Brawley, who holds a degree in culinary arts and owns The Green Kitchen in Richmond, Va., shares delicious seasonal recipes in a Real Virginia segment sponsored by Virginia Grown, a program of the Virginia Department of Agriculture and Consumer Services.
Braised Kale and Lemon
2 tablespoons olive oil
2 medium shallots, minced
1 scallion, minced, plus thinly sliced green tops for garnish
2 cloves garlic, minced
¼ teaspoon crushed red pepper flakes
1 teaspoon kosher salt and freshly ground black pepper
1 lemon, seeded and very thinly sliced
2 cups low-salt chicken broth
1 large bunch curly kale, de-stemmed
In a large, heavy pot, heat 1 tablespoon oil over medium heat. Add shallot, scallion, garlic, red pepper flakes, salt and pepper. Cook, stirring constantly until softened and fragrant, about 6 minutes.
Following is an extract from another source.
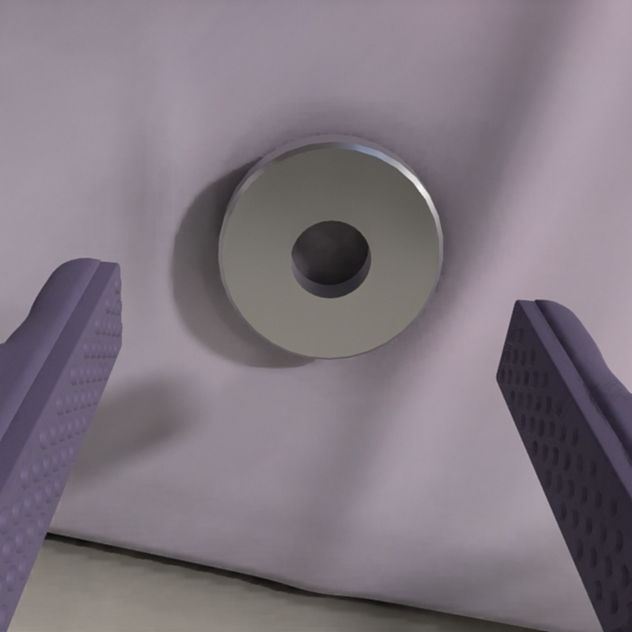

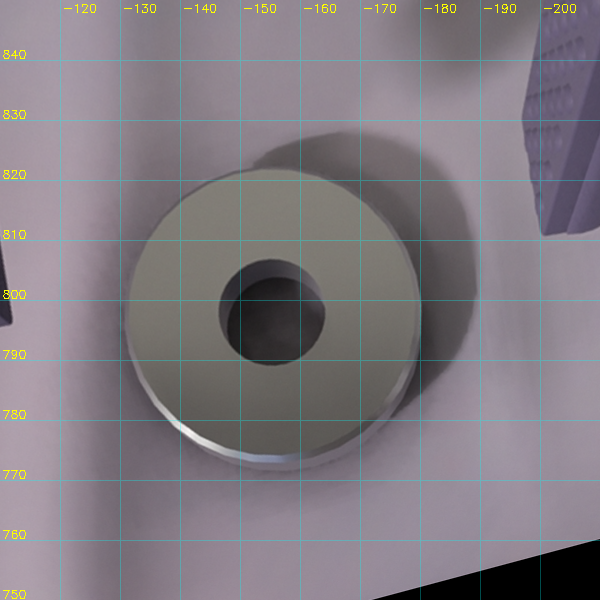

Add lemon, and cook until the slices are tender and starting to turn light golden brown, about 2 minutes. Add chicken broth and kale to the pot, and cook until tender and bright green, about 4–5 minutes. Season with salt and pepper, and remove from heat.
Divide kale and sauce among 4 shallow bowls, topping with lemon slices. Garnish with sliced green onion tops before serving.